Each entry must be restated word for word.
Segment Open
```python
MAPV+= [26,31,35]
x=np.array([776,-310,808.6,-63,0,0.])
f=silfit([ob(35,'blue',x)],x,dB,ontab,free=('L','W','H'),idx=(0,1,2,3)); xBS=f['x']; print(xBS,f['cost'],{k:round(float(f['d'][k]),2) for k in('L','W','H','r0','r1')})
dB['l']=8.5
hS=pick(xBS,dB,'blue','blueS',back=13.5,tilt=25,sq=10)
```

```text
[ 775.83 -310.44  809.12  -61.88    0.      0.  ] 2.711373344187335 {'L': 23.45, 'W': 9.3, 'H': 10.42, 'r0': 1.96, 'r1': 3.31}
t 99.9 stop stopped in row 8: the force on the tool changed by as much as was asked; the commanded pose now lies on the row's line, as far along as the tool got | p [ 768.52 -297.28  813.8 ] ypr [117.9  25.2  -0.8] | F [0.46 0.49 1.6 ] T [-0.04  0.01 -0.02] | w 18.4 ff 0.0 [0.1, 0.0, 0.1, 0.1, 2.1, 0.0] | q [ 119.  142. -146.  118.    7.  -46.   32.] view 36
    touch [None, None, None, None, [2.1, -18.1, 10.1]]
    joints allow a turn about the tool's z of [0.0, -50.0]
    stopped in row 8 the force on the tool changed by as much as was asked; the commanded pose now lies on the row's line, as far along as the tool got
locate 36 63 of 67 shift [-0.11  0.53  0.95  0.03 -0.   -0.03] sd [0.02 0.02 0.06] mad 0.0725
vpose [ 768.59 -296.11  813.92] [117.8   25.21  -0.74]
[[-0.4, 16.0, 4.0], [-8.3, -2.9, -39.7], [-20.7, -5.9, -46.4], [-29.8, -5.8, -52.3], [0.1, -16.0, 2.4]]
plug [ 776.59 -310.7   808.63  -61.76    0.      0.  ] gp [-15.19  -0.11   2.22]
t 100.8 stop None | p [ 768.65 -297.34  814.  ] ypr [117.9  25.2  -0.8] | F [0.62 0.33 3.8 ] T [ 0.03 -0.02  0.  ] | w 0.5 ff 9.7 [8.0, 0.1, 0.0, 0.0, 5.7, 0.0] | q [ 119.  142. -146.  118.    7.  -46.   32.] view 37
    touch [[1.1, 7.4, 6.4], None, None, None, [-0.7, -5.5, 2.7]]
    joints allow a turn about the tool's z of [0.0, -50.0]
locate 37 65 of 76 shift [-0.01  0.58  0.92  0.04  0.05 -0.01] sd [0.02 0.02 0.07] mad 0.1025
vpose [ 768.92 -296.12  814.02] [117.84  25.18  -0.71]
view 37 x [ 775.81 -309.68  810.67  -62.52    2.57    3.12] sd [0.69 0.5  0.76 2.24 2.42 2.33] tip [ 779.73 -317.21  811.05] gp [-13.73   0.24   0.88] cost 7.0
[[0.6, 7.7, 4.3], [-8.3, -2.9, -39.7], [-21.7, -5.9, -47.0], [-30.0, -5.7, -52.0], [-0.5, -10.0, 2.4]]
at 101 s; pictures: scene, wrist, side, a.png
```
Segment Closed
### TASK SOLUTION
```python
MAPV+= [26,31,35]
x=np.array([776,-310,808.6,-63,0,0.])
f=silfit([ob(35,'blue',x)],x,dB,ontab,free=('L','W','H'),idx=(0,1,2,3)); xBS=f['x']; print(xBS,f['cost'],{k:round(float(f['d'][k]),2) for k in('L','W','H','r0','r1')})
dB['l']=8.5
hS=pick(xBS,dB,'blue','blueS',back=13.5,tilt=25,sq=10)
```

```text
[ 775.83 -310.44  809.12  -61.88    0.      0.  ] 2.711373344187335 {'L': 23.45, 'W': 9.3, 'H': 10.42, 'r0': 1.96, 'r1': 3.31}
t 99.9 stop stopped in row 8: the force on the tool changed by as much as was asked; the commanded pose now lies on the row's line, as far along as the tool got | p [ 768.52 -297.28  813.8 ] ypr [117.9  25.2  -0.8] | F [0.46 0.49 1.6 ] T [-0.04  0.01 -0.02] | w 18.4 ff 0.0 [0.1, 0.0, 0.1, 0.1, 2.1, 0.0] | q [ 119.  142. -146.  118.    7.  -46.   32.] view 36
    touch [None, None, None, None, [2.1, -18.1, 10.1]]
    joints allow a turn about the tool's z of [0.0, -50.0]
    stopped in row 8 the force on the tool changed by as much as was asked; the commanded pose now lies on the row's line, as far along as the tool got
locate 36 63 of 67 shift [-0.11  0.53  0.95  0.03 -0.   -0.03] sd [0.02 0.02 0.06] mad 0.0725
vpose [ 768.59 -296.11  813.92] [117.8   25.21  -0.74]
[[-0.4, 16.0, 4.0], [-8.3, -2.9, -39.7], [-20.7, -5.9, -46.4], [-29.8, -5.8, -52.3], [0.1, -16.0, 2.4]]
plug [ 776.59 -310.7   808.63  -61.76    0.      0.  ] gp [-15.19  -0.11   2.22]
t 100.8 stop None | p [ 768.65 -297.34  814.  ] ypr [117.9  25.2  -0.8] | F [0.62 0.33 3.8 ] T [ 0.03 -0.02  0.  ] | w 0.5 ff 9.7 [8.0, 0.1, 0.0, 0.0, 5.7, 0.0] | q [ 119.  142. -146.  118.    7.  -46.   32.] view 37
    touch [[1.1, 7.4, 6.4], None, None, None, [-0.7, -5.5, 2.7]]
    joints allow a turn about the tool's z of [0.0, -50.0]
locate 37 65 of 76 shift [-0.01  0.58  0.92  0.04  0.05 -0.01] sd [0.02 0.02 0.07] mad 0.1025
vpose [ 768.92 -296.12  814.02] [117.84  25.18  -0.71]
view 37 x [ 775.81 -309.68  810.67  -62.52    2.57    3.12] sd [0.69 0.5  0.76 2.24 2.42 2.33] tip [ 779.73 -317.21  811.05] gp [-13.73   0.24   0.88] cost 7.0
[[0.6, 7.7, 4.3], [-8.3, -2.9, -39.7], [-21.7, -5.9, -47.0], [-30.0, -5.7, -52.0], [-0.5, -10.0, 2.4]]
at 101 s; pictures: scene, wrist, side, a.png
```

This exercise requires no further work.